The season is still young and much can change, but what in the world are the KC Royals doing with Brady Singer? The club announced part of its starting rotation with less than a week remaining in spring Training—Zack Greinke, Brad Keller, Kris Bubic, and Carlos Hernández—had earned their places to start the season.
At least publicly, the decision left the fifth starter role open. Daniel Lynch claimed it and Brady Singer, a member of the starting five since coming up in 2020, started the season in the bullpen. It’s tough to argue that this decision was the wrong one: Lynch has pitched well in two starts so far and Tuesday night threw five scoreless innings against the Minnesota Twin to earn his first win of 2022. His ERA is 5.40, but his stuff has looked outstanding in both starts.
Singer, on the other hand, has made just one appearance in the first 10 games of the season. In his lone outing against Cleveland April 10, he allowed four runs in three innings, giving him an early 12.00 ERA.
The KC Royals made the right call. Did they forget Brady Singer’s potential?
Giving Lynch the final rotation spot was the right call. Beyond that, however, Kansas City’s approach to Brady Singer has been terrible.

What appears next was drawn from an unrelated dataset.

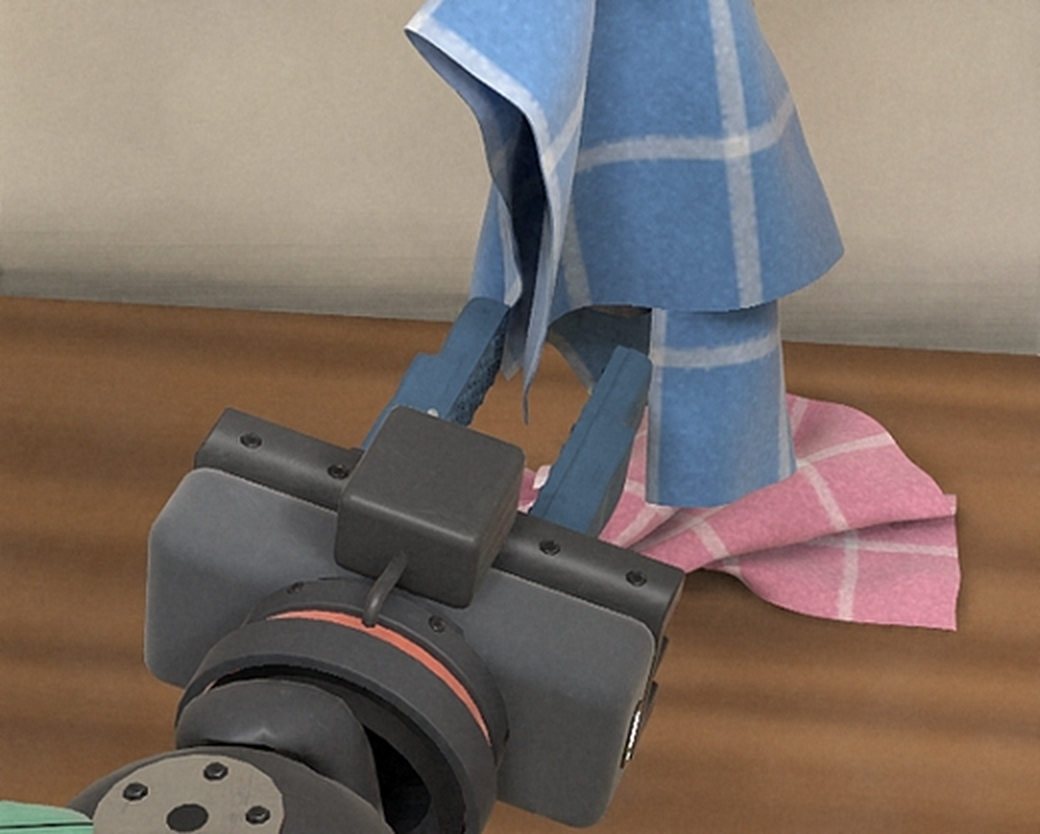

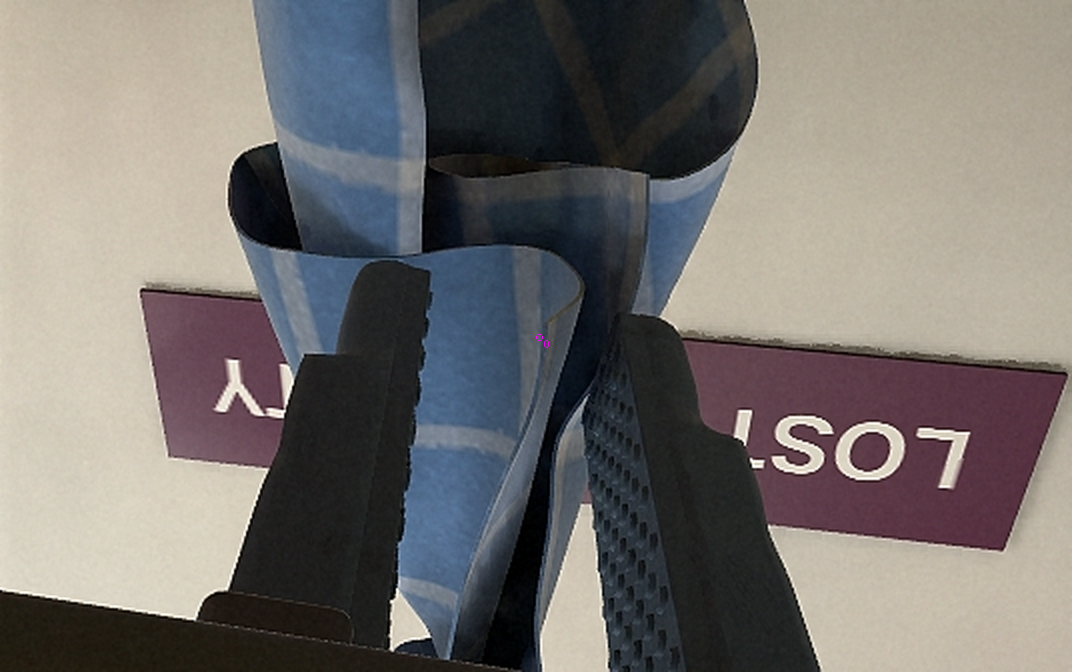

Singer did not pitch well in 2021—over 27 starts, he was a replacement-level pitcher worth 0.1 bWAR. His 4.91 ERA, however, was the second-best among Royal starters with at least 20 starts. Singer’s record was poor—five wins and 10 losses—but he struck out 131 batters in 128.1 innings for a 9.2 SO9 that was good for fifth among KC pitchers, and second among starters behind only Danny Duffy.
Singer’s 4.04 FIP ranked fourth on the team and his 3.7 BB9 was good for fifth. By no means was Singer an outstanding pitcher in 2021, but a closer look reveals he was among the most encouraging pitchers on the Royals’ roster.
Singer pitched acceptably in 2020’s unique pandemic-shortened season. He was 4-5 with a 4.06 ERA in 12 starts and had a better BB9 (3.2) than he did in 2021, and only a slightly lower SO9 (8.5) than last year. And he almost threw a no-hitter.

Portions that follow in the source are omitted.